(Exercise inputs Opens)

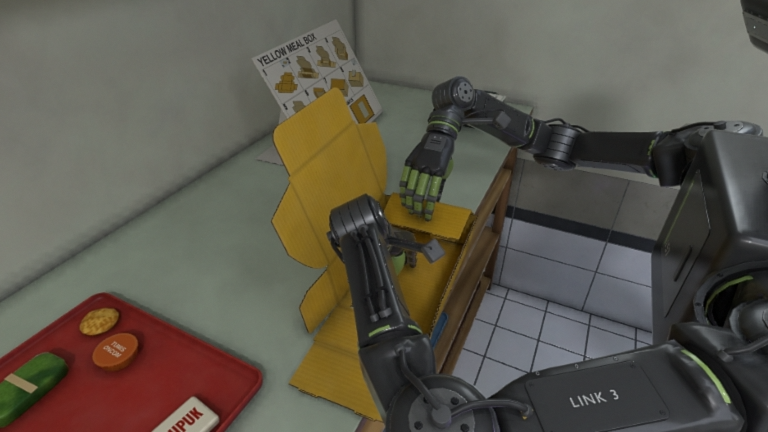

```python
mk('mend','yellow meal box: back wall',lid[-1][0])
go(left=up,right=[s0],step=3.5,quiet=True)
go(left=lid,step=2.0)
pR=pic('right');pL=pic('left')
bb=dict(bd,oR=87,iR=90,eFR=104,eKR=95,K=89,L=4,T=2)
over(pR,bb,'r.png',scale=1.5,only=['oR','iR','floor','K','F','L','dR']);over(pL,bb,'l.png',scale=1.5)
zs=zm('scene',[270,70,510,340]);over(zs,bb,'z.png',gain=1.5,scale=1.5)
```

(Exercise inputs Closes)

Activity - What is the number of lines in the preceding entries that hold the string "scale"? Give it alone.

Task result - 2